US officials are split on how many financial institutions should be branded systemically important, say people familiar with inter-agency talks, amid desperate lobbying by non-bank financial groups to avoid the designation.
The Federal Deposit Insurance Corporation is arguing for a broad approach, pulling in large hedge funds, insurers and asset managers, while the Treasury and the Federal Reserve prefer to designate only a handful.
The new system aims to identify future AIGs and – by placing Fed examiners inside companies and forcing them to maintain higher capital and liquidity standards – stop the sort of dangerous risks the insurer took before its $180 billion government rescue in 2008.
Non-bank financial groups are engaged in their biggest lobbying effort since the passage of the Dodd-Frank financial reforms last year in an attempt to escape the net, which they fear will hit profits with hundreds of millions of dollars of extra costs and trapped capital.
Disclosure records released last week show that executives from BlackRock and TIAA-CREF, the asset managers, discussed the designation with Treasury officials in February. In January, DE Shaw and Paulson & Co, the hedge funds, met Fed officials and “expressed concerns that confusing information was circulating about both the process and likely analytical approach to designating”, according to the Fed.
Bank holding companies with more than $50 billion in assets are designated as systemically important automatically.
The private arguments are set to come to a head in May at the next meeting of the Financial Stability Oversight Council, the new group of all the regulators.
Daniel Tarullo, the Fed governor in charge of financial regulation, said last week the “initial list ... should not be a lengthy one”, putting into words a belief among Fed and Treasury officials.
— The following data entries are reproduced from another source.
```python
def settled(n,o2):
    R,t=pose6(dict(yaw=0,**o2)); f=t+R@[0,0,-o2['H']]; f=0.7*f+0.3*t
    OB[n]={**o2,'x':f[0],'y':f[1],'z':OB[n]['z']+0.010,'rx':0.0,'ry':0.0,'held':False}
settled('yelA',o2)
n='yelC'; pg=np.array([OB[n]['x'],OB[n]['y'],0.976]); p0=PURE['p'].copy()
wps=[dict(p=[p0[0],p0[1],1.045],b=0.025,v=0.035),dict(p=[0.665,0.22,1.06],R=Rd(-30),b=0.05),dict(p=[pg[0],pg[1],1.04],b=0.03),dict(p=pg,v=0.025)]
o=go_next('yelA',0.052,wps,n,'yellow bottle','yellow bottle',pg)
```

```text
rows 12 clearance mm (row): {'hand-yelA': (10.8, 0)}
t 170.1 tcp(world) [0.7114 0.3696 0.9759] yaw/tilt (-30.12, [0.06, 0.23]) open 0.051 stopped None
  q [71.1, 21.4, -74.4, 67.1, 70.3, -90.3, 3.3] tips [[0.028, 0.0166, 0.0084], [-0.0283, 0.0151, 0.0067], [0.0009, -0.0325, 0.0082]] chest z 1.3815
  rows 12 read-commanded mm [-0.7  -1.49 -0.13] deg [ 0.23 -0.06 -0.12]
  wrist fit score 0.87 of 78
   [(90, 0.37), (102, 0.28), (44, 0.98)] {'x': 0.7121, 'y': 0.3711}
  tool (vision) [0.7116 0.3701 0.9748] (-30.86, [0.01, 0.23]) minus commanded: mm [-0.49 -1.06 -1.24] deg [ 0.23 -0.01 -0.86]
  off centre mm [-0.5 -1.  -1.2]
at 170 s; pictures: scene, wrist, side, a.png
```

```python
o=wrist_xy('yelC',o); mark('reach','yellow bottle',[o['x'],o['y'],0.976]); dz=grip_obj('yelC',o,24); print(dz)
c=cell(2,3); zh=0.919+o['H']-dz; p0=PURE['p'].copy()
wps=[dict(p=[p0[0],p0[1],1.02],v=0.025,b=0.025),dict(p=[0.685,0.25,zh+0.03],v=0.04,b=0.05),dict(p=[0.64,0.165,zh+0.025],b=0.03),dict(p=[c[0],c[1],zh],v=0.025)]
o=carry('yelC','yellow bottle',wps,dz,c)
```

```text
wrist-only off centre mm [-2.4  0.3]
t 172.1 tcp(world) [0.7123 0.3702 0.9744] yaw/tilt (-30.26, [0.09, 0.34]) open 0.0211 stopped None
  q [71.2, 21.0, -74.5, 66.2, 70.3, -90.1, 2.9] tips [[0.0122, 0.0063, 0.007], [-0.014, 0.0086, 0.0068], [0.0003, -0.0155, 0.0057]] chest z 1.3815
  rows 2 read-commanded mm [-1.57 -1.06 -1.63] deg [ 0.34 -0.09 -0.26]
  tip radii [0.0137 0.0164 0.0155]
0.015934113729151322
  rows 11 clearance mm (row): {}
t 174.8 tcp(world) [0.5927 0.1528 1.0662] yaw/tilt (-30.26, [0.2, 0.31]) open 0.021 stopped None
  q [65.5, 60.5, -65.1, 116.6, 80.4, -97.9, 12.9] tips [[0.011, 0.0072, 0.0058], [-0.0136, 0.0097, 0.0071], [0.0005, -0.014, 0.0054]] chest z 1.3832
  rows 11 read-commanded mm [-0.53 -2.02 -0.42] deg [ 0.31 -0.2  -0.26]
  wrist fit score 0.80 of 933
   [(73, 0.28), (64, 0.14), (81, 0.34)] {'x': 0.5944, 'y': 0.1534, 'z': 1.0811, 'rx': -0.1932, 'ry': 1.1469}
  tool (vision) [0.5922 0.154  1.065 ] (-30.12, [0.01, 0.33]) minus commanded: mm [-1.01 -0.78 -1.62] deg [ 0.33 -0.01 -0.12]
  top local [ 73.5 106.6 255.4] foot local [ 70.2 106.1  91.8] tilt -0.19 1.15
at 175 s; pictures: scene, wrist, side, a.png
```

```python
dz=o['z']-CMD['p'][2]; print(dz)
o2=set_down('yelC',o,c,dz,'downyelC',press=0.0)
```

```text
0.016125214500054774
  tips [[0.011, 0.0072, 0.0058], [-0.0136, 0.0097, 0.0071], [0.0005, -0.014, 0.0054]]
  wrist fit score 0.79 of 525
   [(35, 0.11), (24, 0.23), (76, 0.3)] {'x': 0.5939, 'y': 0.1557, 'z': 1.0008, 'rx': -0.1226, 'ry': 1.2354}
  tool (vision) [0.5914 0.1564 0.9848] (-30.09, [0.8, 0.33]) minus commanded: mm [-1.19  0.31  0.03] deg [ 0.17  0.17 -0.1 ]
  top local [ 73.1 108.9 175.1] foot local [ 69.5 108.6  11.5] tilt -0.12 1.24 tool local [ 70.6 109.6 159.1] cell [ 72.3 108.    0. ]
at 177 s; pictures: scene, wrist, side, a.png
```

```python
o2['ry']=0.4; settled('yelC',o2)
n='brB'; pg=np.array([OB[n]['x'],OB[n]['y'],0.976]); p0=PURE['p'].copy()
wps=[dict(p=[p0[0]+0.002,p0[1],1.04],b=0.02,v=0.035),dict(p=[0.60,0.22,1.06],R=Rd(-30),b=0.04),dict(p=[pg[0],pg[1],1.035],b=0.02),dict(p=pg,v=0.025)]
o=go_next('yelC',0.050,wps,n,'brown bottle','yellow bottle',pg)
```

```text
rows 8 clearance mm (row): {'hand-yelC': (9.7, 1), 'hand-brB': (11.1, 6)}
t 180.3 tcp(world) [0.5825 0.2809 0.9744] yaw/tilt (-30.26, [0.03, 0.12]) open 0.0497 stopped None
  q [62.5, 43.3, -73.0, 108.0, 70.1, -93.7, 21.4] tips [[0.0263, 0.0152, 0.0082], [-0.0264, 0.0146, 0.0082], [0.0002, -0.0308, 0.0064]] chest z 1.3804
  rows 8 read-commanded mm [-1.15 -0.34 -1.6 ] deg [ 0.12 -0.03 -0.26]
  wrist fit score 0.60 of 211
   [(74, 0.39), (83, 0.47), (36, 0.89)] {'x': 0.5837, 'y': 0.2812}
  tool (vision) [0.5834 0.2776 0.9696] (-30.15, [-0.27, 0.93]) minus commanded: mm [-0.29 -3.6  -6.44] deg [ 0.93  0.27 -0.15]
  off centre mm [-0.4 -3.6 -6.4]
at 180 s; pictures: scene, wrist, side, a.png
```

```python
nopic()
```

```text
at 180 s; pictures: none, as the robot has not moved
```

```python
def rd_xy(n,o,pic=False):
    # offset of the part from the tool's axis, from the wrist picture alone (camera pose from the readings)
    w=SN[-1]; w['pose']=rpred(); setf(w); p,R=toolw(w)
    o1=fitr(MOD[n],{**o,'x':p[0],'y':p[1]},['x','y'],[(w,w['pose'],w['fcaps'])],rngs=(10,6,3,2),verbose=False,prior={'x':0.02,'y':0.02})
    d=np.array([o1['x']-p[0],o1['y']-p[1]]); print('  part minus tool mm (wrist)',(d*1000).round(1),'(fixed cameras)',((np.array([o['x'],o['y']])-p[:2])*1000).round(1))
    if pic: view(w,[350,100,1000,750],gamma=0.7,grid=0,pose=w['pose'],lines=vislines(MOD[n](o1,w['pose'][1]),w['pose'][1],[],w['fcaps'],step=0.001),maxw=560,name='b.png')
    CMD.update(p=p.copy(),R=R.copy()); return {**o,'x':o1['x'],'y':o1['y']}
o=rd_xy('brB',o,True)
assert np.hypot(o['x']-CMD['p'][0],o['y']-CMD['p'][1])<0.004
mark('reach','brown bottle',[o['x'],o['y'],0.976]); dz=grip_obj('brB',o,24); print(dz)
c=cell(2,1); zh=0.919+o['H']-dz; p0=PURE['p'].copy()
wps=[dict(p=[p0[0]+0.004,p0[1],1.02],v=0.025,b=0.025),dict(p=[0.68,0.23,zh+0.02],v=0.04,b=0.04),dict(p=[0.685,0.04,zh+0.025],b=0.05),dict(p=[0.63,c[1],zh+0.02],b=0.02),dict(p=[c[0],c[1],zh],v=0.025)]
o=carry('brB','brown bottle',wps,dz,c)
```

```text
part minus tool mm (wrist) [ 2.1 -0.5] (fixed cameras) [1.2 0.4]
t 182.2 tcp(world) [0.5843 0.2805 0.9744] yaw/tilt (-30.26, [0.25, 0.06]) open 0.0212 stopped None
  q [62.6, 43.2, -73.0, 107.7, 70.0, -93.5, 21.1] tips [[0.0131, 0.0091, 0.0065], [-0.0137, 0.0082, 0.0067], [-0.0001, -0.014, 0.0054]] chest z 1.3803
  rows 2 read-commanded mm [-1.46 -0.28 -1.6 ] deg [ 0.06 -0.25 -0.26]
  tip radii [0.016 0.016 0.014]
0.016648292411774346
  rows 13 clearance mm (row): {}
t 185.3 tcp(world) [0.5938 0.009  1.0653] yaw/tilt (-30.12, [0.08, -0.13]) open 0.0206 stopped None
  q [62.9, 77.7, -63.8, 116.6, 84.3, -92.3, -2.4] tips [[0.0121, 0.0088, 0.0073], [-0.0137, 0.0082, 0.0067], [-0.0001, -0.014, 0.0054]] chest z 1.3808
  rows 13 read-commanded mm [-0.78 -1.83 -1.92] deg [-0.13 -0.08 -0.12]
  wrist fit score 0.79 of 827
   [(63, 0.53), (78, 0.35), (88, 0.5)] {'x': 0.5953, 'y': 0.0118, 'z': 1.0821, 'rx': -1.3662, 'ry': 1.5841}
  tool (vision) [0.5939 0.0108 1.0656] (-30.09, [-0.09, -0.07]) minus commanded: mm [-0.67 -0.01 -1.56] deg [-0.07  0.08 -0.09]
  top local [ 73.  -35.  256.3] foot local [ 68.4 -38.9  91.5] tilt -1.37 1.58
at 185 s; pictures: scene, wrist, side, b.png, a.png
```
“In part it’s because some of the obvious pre-crisis candidates – the large freestanding investment banks – have either become bank holding companies, been absorbed by [them], or gone out of existence,” he said, referring to the likes of Goldman Sachs , Merrill Lynch and Lehman Brothers.
However, the view is not shared by FDIC staff who have new powers to wind down a failing non-bank financial group and want to ensure there is very little chance of having to wind down an institution that is not subject to the tougher standards that designation requires.
Tim Geithner, Treasury secretary, has pointed to GE Capital and AIG as the sort of companies that should be on the list. The Treasury and Fed favor what observers say could be fewer than 10 names, while the FDIC’s approach could lead to three or four times that number.